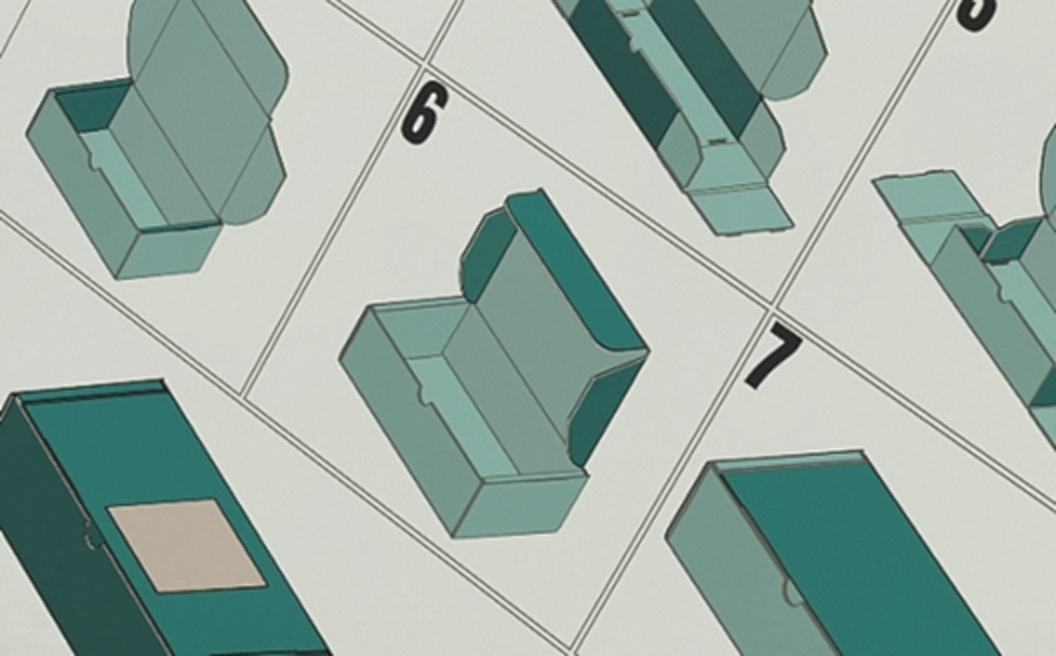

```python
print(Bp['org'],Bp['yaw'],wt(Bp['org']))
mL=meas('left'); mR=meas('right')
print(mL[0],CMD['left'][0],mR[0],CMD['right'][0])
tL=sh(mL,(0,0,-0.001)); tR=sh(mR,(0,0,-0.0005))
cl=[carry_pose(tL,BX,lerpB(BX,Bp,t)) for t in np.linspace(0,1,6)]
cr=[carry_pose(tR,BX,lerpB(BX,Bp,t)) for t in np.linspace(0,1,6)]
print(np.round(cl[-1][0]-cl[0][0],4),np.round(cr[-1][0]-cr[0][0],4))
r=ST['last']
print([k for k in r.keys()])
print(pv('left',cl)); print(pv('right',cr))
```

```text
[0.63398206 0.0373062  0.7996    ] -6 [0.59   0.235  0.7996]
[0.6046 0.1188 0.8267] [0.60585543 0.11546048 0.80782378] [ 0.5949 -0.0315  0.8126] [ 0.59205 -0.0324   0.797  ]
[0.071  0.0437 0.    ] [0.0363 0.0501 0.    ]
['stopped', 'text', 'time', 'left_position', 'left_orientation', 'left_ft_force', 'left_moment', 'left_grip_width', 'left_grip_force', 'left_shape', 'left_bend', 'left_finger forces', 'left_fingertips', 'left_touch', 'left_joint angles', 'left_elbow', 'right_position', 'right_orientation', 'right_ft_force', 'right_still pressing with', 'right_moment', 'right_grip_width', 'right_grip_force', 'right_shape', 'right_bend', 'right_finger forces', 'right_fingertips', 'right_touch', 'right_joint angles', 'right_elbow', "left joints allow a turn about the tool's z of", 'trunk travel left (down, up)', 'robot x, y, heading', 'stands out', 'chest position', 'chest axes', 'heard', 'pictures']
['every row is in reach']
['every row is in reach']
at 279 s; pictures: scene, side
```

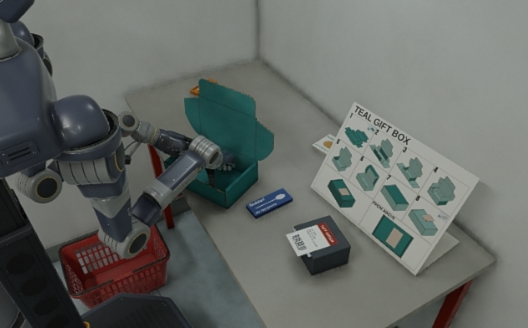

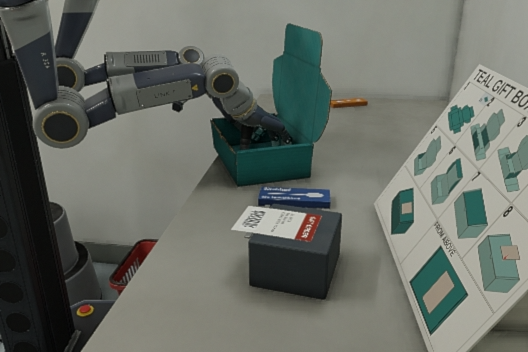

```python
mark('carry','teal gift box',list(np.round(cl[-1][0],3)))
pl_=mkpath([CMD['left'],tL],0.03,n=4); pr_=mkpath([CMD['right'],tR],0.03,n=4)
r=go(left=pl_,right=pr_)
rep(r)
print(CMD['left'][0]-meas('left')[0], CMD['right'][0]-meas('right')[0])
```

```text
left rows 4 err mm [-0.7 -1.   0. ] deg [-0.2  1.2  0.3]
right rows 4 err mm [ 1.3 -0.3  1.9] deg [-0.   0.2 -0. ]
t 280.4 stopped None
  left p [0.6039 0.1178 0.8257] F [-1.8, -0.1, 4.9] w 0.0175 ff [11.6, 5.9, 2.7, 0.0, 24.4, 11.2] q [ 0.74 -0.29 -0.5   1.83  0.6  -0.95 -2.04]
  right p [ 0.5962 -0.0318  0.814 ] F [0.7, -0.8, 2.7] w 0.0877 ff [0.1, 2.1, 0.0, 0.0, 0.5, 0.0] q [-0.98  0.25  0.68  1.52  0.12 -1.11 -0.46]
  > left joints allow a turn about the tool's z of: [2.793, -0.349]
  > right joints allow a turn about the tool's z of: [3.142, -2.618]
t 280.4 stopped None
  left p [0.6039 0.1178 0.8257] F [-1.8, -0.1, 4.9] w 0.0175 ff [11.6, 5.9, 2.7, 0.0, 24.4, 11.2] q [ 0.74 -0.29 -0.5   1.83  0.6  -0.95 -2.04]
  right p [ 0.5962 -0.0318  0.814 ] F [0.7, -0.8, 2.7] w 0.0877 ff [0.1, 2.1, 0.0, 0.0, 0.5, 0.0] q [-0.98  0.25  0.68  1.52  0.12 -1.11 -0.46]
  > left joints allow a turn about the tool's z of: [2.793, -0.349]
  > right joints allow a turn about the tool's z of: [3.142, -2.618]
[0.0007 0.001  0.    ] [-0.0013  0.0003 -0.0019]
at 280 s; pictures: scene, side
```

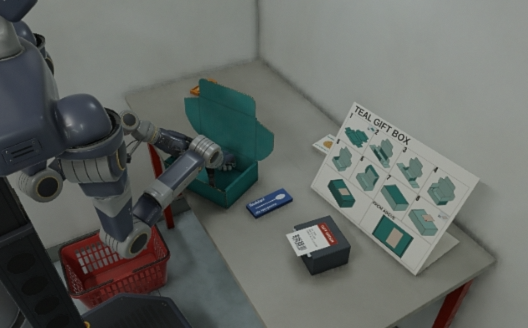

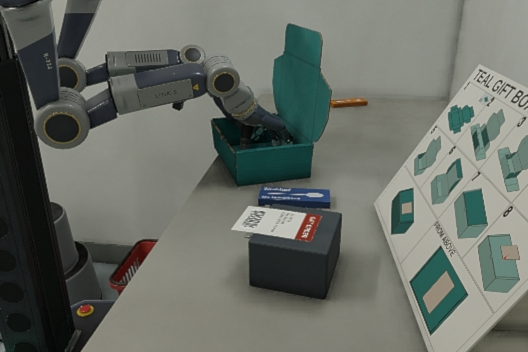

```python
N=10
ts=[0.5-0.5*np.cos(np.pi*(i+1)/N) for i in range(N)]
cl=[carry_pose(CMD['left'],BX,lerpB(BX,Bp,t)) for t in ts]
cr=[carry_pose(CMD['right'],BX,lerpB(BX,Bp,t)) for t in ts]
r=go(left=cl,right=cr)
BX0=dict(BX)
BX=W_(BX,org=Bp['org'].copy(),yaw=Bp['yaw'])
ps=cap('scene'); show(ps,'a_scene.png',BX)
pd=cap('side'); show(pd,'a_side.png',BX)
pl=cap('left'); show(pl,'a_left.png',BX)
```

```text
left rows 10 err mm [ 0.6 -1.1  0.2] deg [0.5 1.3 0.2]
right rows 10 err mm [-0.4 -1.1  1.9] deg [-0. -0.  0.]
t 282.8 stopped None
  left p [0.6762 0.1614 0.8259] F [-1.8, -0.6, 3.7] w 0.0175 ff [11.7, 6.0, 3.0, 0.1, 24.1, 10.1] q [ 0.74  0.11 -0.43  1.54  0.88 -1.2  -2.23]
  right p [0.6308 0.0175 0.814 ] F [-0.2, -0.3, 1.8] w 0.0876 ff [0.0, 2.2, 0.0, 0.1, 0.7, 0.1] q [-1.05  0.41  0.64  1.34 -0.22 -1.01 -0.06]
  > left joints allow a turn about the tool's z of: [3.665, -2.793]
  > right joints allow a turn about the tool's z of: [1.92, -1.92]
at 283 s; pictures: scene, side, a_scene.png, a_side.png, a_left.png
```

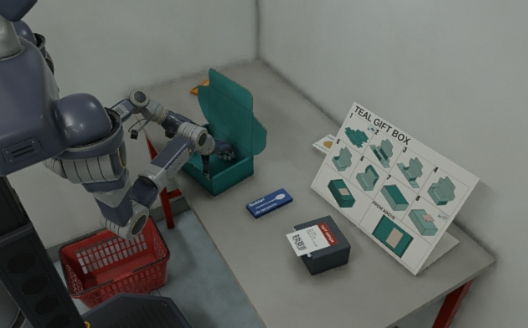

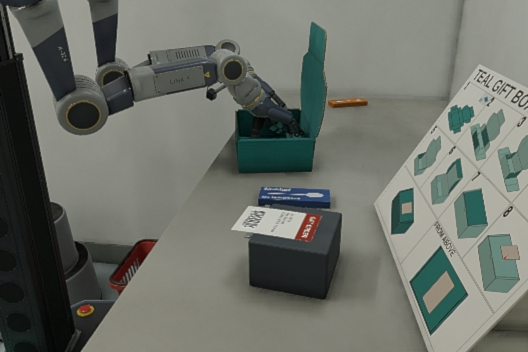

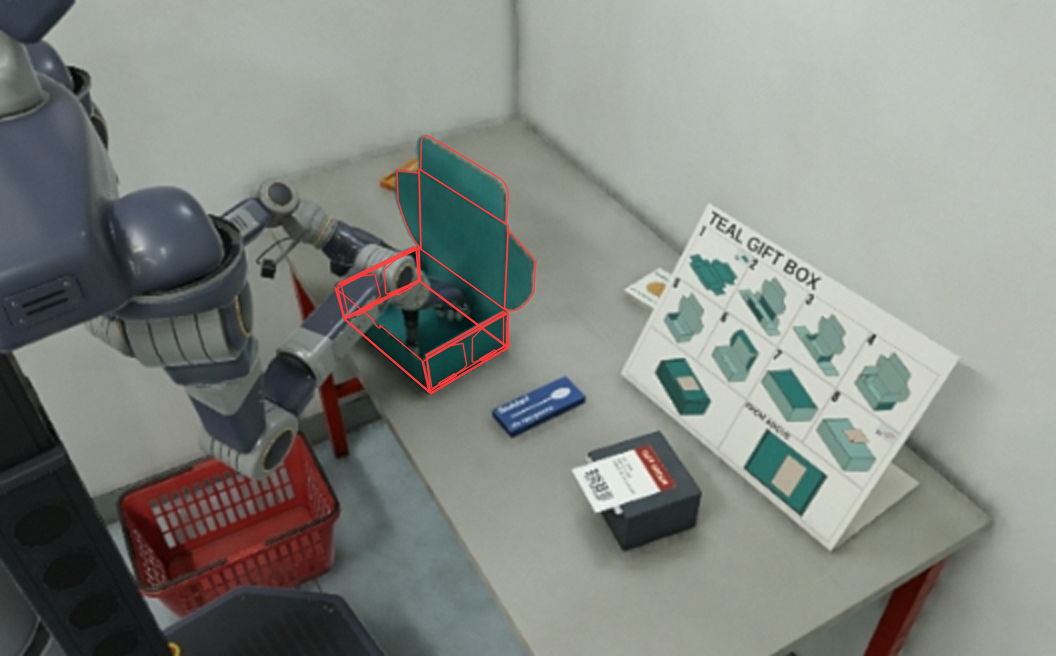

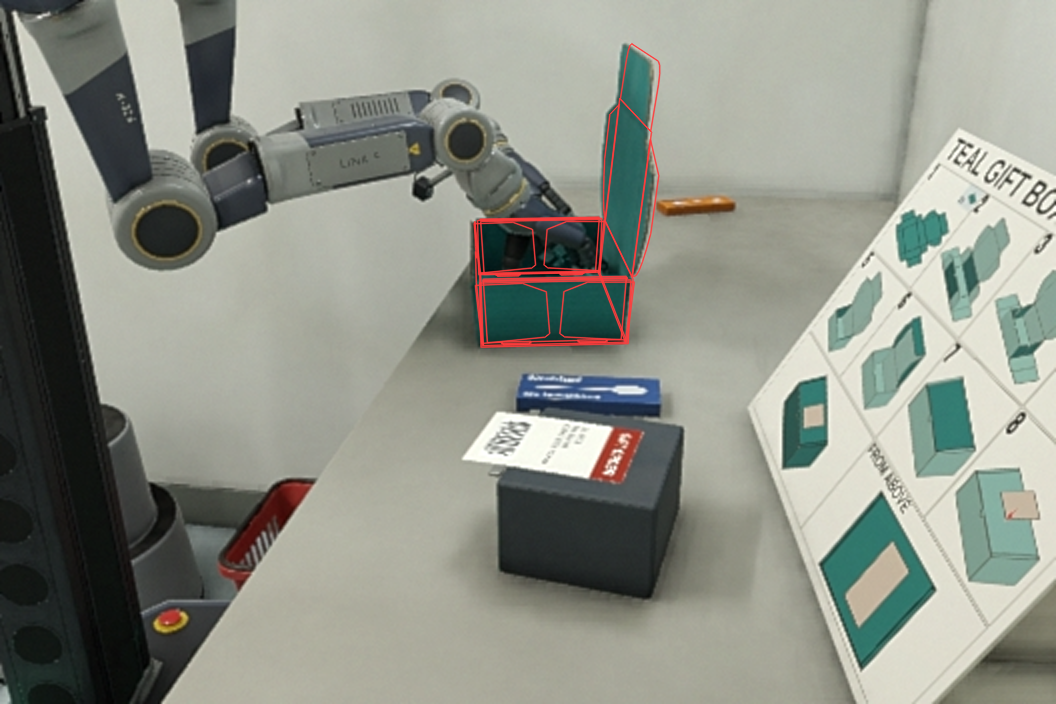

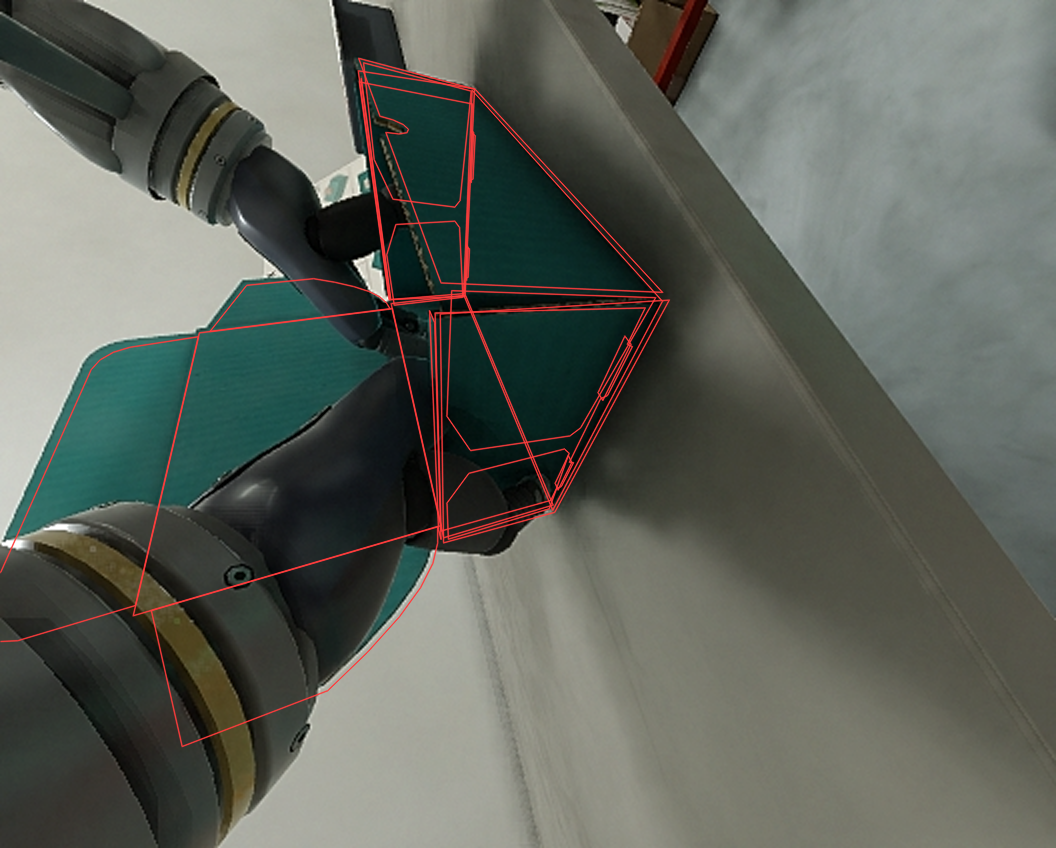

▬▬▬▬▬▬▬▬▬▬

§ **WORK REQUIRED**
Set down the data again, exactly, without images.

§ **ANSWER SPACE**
```python
print(Bp['org'],Bp['yaw'],wt(Bp['org']))
mL=meas('left'); mR=meas('right')
print(mL[0],CMD['left'][0],mR[0],CMD['right'][0])
tL=sh(mL,(0,0,-0.001)); tR=sh(mR,(0,0,-0.0005))
cl=[carry_pose(tL,BX,lerpB(BX,Bp,t)) for t in np.linspace(0,1,6)]
cr=[carry_pose(tR,BX,lerpB(BX,Bp,t)) for t in np.linspace(0,1,6)]
print(np.round(cl[-1][0]-cl[0][0],4),np.round(cr[-1][0]-cr[0][0],4))
r=ST['last']
print([k for k in r.keys()])
print(pv('left',cl)); print(pv('right',cr))
```

```text
[0.63398206 0.0373062  0.7996    ] -6 [0.59   0.235  0.7996]
[0.6046 0.1188 0.8267] [0.60585543 0.11546048 0.80782378] [ 0.5949 -0.0315  0.8126] [ 0.59205 -0.0324   0.797  ]
[0.071  0.0437 0.    ] [0.0363 0.0501 0.    ]
['stopped', 'text', 'time', 'left_position', 'left_orientation', 'left_ft_force', 'left_moment', 'left_grip_width', 'left_grip_force', 'left_shape', 'left_bend', 'left_finger forces', 'left_fingertips', 'left_touch', 'left_joint angles', 'left_elbow', 'right_position', 'right_orientation', 'right_ft_force', 'right_still pressing with', 'right_moment', 'right_grip_width', 'right_grip_force', 'right_shape', 'right_bend', 'right_finger forces', 'right_fingertips', 'right_touch', 'right_joint angles', 'right_elbow', "left joints allow a turn about the tool's z of", 'trunk travel left (down, up)', 'robot x, y, heading', 'stands out', 'chest position', 'chest axes', 'heard', 'pictures']
['every row is in reach']
['every row is in reach']
at 279 s; pictures: scene, side
```



```python
mark('carry','teal gift box',list(np.round(cl[-1][0],3)))
pl_=mkpath([CMD['left'],tL],0.03,n=4); pr_=mkpath([CMD['right'],tR],0.03,n=4)
r=go(left=pl_,right=pr_)
rep(r)
print(CMD['left'][0]-meas('left')[0], CMD['right'][0]-meas('right')[0])
```

```text
left rows 4 err mm [-0.7 -1.   0. ] deg [-0.2  1.2  0.3]
right rows 4 err mm [ 1.3 -0.3  1.9] deg [-0.   0.2 -0. ]
t 280.4 stopped None
  left p [0.6039 0.1178 0.8257] F [-1.8, -0.1, 4.9] w 0.0175 ff [11.6, 5.9, 2.7, 0.0, 24.4, 11.2] q [ 0.74 -0.29 -0.5   1.83  0.6  -0.95 -2.04]
  right p [ 0.5962 -0.0318  0.814 ] F [0.7, -0.8, 2.7] w 0.0877 ff [0.1, 2.1, 0.0, 0.0, 0.5, 0.0] q [-0.98  0.25  0.68  1.52  0.12 -1.11 -0.46]
  > left joints allow a turn about the tool's z of: [2.793, -0.349]
  > right joints allow a turn about the tool's z of: [3.142, -2.618]
t 280.4 stopped None
  left p [0.6039 0.1178 0.8257] F [-1.8, -0.1, 4.9] w 0.0175 ff [11.6, 5.9, 2.7, 0.0, 24.4, 11.2] q [ 0.74 -0.29 -0.5   1.83  0.6  -0.95 -2.04]
  right p [ 0.5962 -0.0318  0.814 ] F [0.7, -0.8, 2.7] w 0.0877 ff [0.1, 2.1, 0.0, 0.0, 0.5, 0.0] q [-0.98  0.25  0.68  1.52  0.12 -1.11 -0.46]
  > left joints allow a turn about the tool's z of: [2.793, -0.349]
  > right joints allow a turn about the tool's z of: [3.142, -2.618]
[0.0007 0.001  0.    ] [-0.0013  0.0003 -0.0019]
at 280 s; pictures: scene, side
```



```python
N=10
ts=[0.5-0.5*np.cos(np.pi*(i+1)/N) for i in range(N)]
cl=[carry_pose(CMD['left'],BX,lerpB(BX,Bp,t)) for t in ts]
cr=[carry_pose(CMD['right'],BX,lerpB(BX,Bp,t)) for t in ts]
r=go(left=cl,right=cr)
BX0=dict(BX)
BX=W_(BX,org=Bp['org'].copy(),yaw=Bp['yaw'])
ps=cap('scene'); show(ps,'a_scene.png',BX)
pd=cap('side'); show(pd,'a_side.png',BX)
pl=cap('left'); show(pl,'a_left.png',BX)
```

```text
left rows 10 err mm [ 0.6 -1.1  0.2] deg [0.5 1.3 0.2]
right rows 10 err mm [-0.4 -1.1  1.9] deg [-0. -0.  0.]
t 282.8 stopped None
  left p [0.6762 0.1614 0.8259] F [-1.8, -0.6, 3.7] w 0.0175 ff [11.7, 6.0, 3.0, 0.1, 24.1, 10.1] q [ 0.74  0.11 -0.43  1.54  0.88 -1.2  -2.23]
  right p [0.6308 0.0175 0.814 ] F [-0.2, -0.3, 1.8] w 0.0876 ff [0.0, 2.2, 0.0, 0.1, 0.7, 0.1] q [-1.05  0.41  0.64  1.34 -0.22 -1.01 -0.06]
  > left joints allow a turn about the tool's z of: [3.665, -2.793]
  > right joints allow a turn about the tool's z of: [1.92, -1.92]
at 283 s; pictures: scene, side, a_scene.png, a_side.png, a_left.png
```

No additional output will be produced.